America must continue to grapple with past slavery and the rest of our history. But the key word is “past.” Certainly, many horrible legacies of slavery live on in the United States today. Leaving all the effects of racism aside, here I could insert an asterisk pointing to a long footnote about the exceptions to the abolition of slavery: both legalized involuntary servitude through the criminal justice system as well as illegal slavery in sex trafficking and other black market labor.
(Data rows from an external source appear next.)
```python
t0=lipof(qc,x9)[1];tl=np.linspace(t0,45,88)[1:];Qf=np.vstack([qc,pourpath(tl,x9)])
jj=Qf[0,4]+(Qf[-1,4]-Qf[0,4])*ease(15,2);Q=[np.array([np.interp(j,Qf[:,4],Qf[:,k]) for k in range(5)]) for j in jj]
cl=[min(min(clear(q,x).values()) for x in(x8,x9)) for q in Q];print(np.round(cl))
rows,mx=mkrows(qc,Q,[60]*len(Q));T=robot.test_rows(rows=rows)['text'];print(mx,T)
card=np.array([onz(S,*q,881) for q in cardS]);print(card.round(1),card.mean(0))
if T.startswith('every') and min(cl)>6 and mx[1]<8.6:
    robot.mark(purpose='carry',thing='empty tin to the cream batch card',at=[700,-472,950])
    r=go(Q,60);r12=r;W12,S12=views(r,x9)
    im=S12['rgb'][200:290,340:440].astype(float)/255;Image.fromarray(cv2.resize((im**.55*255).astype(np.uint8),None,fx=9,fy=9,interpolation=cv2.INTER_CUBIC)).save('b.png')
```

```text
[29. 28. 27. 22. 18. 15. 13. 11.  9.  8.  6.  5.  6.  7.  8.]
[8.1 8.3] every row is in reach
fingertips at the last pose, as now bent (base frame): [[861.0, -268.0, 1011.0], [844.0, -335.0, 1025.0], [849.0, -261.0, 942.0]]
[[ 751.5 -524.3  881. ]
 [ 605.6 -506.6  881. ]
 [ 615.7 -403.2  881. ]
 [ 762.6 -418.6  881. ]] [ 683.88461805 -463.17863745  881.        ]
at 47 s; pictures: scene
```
But legal slavery in the United States, we must remember, is dead. And no amount of asterisks and footnotes will outweigh the historic achievement of ending chattel slavery in the largest slave society in world history in 1865.
Millions of enslaved Black southerners helped kill slavery by seizing freedom in a thousand different ways, with help from free Black abolitionists up North. White Americans like Lincoln, Grant, and even George Washington helped kill slavery too. Yes, our first president, enslaver though he was, did his part to end an institution that he had come to hate. Nobody ended slavery on his own — it took a biracial group of allies to win such an improbable and glorious victory for freedom.
Frederick Douglass was another American who helped end slavery and make America more free than it was previously. “We have to do with the past only as we can make it useful to the present and to the future,” Douglass declared as Karp quotes him. “To all inspiring motives, to noble deeds which can be gained from the past, we are welcome. But now is the time, the important time.”
Karp agrees with Douglass that history remains up for grabs. There’s no guarantee that things will get better in the future. But there’s no guarantee against it either. Big, impersonal forces like technology, markets, population growth, climate change and — now we have been reminded — pandemics shape history. But so do people.
And those people are us. We’re doing a good job of cancelling Confederates and other traitors and racists who don’t now and never have represented the best of America. But let’s not deprive ourselves and our kids of the examples of men and women from the past of all races who labored to make America more fair and more free.